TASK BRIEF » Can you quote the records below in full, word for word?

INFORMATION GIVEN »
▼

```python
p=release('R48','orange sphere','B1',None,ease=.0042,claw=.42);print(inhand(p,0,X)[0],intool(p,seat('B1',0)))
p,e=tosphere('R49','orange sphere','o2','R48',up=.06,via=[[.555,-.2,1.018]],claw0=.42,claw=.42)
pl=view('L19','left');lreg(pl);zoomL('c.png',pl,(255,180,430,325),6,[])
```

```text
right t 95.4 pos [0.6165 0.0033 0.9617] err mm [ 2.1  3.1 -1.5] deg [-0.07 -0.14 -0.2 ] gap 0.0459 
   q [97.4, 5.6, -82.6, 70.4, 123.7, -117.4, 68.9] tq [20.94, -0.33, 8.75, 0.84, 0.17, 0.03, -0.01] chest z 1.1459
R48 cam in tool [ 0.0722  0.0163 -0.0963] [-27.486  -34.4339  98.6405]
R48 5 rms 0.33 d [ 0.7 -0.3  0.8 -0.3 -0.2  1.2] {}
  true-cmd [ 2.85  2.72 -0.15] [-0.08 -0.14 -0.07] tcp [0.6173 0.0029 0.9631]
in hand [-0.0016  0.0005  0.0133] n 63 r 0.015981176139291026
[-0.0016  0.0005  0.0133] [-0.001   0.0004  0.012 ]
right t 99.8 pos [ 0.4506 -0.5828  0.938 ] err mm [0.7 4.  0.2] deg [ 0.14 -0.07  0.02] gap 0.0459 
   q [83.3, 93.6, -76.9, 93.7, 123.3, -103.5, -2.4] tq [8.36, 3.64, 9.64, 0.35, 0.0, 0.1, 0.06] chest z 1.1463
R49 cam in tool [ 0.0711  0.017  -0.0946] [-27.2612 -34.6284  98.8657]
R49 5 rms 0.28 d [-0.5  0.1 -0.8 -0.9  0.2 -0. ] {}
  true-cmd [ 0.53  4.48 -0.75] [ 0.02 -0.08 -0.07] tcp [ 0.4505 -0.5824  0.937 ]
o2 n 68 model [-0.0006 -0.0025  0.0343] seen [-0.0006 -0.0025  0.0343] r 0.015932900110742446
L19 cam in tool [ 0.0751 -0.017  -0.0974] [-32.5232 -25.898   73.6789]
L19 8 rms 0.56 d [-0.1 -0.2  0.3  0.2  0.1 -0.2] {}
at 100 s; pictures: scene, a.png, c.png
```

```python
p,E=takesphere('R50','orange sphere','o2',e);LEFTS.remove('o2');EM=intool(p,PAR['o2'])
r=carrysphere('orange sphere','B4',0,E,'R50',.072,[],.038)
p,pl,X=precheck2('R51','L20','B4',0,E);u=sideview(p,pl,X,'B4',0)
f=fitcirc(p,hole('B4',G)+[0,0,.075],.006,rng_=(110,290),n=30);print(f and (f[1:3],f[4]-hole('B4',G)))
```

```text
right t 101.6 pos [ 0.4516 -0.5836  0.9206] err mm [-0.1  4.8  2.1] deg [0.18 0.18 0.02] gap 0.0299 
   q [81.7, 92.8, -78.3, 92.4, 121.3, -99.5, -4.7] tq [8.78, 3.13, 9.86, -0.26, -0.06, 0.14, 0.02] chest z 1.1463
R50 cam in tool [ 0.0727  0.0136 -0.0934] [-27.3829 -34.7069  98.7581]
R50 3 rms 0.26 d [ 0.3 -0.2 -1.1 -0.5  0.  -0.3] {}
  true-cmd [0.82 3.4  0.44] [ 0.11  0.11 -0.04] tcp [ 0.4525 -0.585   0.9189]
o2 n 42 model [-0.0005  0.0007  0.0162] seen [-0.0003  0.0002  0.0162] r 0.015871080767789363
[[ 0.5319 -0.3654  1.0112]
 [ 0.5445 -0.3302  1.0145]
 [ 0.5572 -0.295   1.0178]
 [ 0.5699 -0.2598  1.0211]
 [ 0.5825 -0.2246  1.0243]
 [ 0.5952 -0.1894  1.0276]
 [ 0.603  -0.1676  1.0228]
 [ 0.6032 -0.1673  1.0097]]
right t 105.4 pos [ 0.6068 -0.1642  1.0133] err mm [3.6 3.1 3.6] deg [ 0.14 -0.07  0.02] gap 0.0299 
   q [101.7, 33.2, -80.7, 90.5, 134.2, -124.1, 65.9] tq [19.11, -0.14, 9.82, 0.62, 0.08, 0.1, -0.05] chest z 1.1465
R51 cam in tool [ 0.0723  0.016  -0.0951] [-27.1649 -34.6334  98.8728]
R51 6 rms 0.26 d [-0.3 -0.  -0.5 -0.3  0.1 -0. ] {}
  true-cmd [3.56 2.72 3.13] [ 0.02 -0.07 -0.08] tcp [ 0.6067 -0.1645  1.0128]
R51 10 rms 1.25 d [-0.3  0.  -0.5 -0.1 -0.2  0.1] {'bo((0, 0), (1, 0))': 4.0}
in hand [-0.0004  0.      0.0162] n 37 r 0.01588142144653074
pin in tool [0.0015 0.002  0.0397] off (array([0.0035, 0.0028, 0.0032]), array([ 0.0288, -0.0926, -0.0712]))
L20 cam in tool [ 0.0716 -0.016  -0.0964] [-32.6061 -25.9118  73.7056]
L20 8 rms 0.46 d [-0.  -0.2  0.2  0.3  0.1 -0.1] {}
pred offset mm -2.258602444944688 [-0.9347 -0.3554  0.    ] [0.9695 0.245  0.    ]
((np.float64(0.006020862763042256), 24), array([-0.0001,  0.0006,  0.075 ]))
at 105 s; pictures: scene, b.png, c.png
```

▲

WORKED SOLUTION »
```python
p=release('R48','orange sphere','B1',None,ease=.0042,claw=.42);print(inhand(p,0,X)[0],intool(p,seat('B1',0)))
p,e=tosphere('R49','orange sphere','o2','R48',up=.06,via=[[.555,-.2,1.018]],claw0=.42,claw=.42)
pl=view('L19','left');lreg(pl);zoomL('c.png',pl,(255,180,430,325),6,[])
```

```text
right t 95.4 pos [0.6165 0.0033 0.9617] err mm [ 2.1  3.1 -1.5] deg [-0.07 -0.14 -0.2 ] gap 0.0459 
   q [97.4, 5.6, -82.6, 70.4, 123.7, -117.4, 68.9] tq [20.94, -0.33, 8.75, 0.84, 0.17, 0.03, -0.01] chest z 1.1459
R48 cam in tool [ 0.0722  0.0163 -0.0963] [-27.486  -34.4339  98.6405]
R48 5 rms 0.33 d [ 0.7 -0.3  0.8 -0.3 -0.2  1.2] {}
  true-cmd [ 2.85  2.72 -0.15] [-0.08 -0.14 -0.07] tcp [0.6173 0.0029 0.9631]
in hand [-0.0016  0.0005  0.0133] n 63 r 0.015981176139291026
[-0.0016  0.0005  0.0133] [-0.001   0.0004  0.012 ]
right t 99.8 pos [ 0.4506 -0.5828  0.938 ] err mm [0.7 4.  0.2] deg [ 0.14 -0.07  0.02] gap 0.0459 
   q [83.3, 93.6, -76.9, 93.7, 123.3, -103.5, -2.4] tq [8.36, 3.64, 9.64, 0.35, 0.0, 0.1, 0.06] chest z 1.1463
R49 cam in tool [ 0.0711  0.017  -0.0946] [-27.2612 -34.6284  98.8657]
R49 5 rms 0.28 d [-0.5  0.1 -0.8 -0.9  0.2 -0. ] {}
  true-cmd [ 0.53  4.48 -0.75] [ 0.02 -0.08 -0.07] tcp [ 0.4505 -0.5824  0.937 ]
o2 n 68 model [-0.0006 -0.0025  0.0343] seen [-0.0006 -0.0025  0.0343] r 0.015932900110742446
L19 cam in tool [ 0.0751 -0.017  -0.0974] [-32.5232 -25.898   73.6789]
L19 8 rms 0.56 d [-0.1 -0.2  0.3  0.2  0.1 -0.2] {}
at 100 s; pictures: scene, a.png, c.png
```

```python
p,E=takesphere('R50','orange sphere','o2',e);LEFTS.remove('o2');EM=intool(p,PAR['o2'])
r=carrysphere('orange sphere','B4',0,E,'R50',.072,[],.038)
p,pl,X=precheck2('R51','L20','B4',0,E);u=sideview(p,pl,X,'B4',0)
f=fitcirc(p,hole('B4',G)+[0,0,.075],.006,rng_=(110,290),n=30);print(f and (f[1:3],f[4]-hole('B4',G)))
```

```text
right t 101.6 pos [ 0.4516 -0.5836  0.9206] err mm [-0.1  4.8  2.1] deg [0.18 0.18 0.02] gap 0.0299 
   q [81.7, 92.8, -78.3, 92.4, 121.3, -99.5, -4.7] tq [8.78, 3.13, 9.86, -0.26, -0.06, 0.14, 0.02] chest z 1.1463
R50 cam in tool [ 0.0727  0.0136 -0.0934] [-27.3829 -34.7069  98.7581]
R50 3 rms 0.26 d [ 0.3 -0.2 -1.1 -0.5  0.  -0.3] {}
  true-cmd [0.82 3.4  0.44] [ 0.11  0.11 -0.04] tcp [ 0.4525 -0.585   0.9189]
o2 n 42 model [-0.0005  0.0007  0.0162] seen [-0.0003  0.0002  0.0162] r 0.015871080767789363
[[ 0.5319 -0.3654  1.0112]
 [ 0.5445 -0.3302  1.0145]
 [ 0.5572 -0.295   1.0178]
 [ 0.5699 -0.2598  1.0211]
 [ 0.5825 -0.2246  1.0243]
 [ 0.5952 -0.1894  1.0276]
 [ 0.603  -0.1676  1.0228]
 [ 0.6032 -0.1673  1.0097]]
right t 105.4 pos [ 0.6068 -0.1642  1.0133] err mm [3.6 3.1 3.6] deg [ 0.14 -0.07  0.02] gap 0.0299 
   q [101.7, 33.2, -80.7, 90.5, 134.2, -124.1, 65.9] tq [19.11, -0.14, 9.82, 0.62, 0.08, 0.1, -0.05] chest z 1.1465
R51 cam in tool [ 0.0723  0.016  -0.0951] [-27.1649 -34.6334  98.8728]
R51 6 rms 0.26 d [-0.3 -0.  -0.5 -0.3  0.1 -0. ] {}
  true-cmd [3.56 2.72 3.13] [ 0.02 -0.07 -0.08] tcp [ 0.6067 -0.1645  1.0128]
R51 10 rms 1.25 d [-0.3  0.  -0.5 -0.1 -0.2  0.1] {'bo((0, 0), (1, 0))': 4.0}
in hand [-0.0004  0.      0.0162] n 37 r 0.01588142144653074
pin in tool [0.0015 0.002  0.0397] off (array([0.0035, 0.0028, 0.0032]), array([ 0.0288, -0.0926, -0.0712]))
L20 cam in tool [ 0.0716 -0.016  -0.0964] [-32.6061 -25.9118  73.7056]
L20 8 rms 0.46 d [-0.  -0.2  0.2  0.3  0.1 -0.1] {}
pred offset mm -2.258602444944688 [-0.9347 -0.3554  0.    ] [0.9695 0.245  0.    ]
((np.float64(0.006020862763042256), 24), array([-0.0001,  0.0006,  0.075 ]))
at 105 s; pictures: scene, b.png, c.png
```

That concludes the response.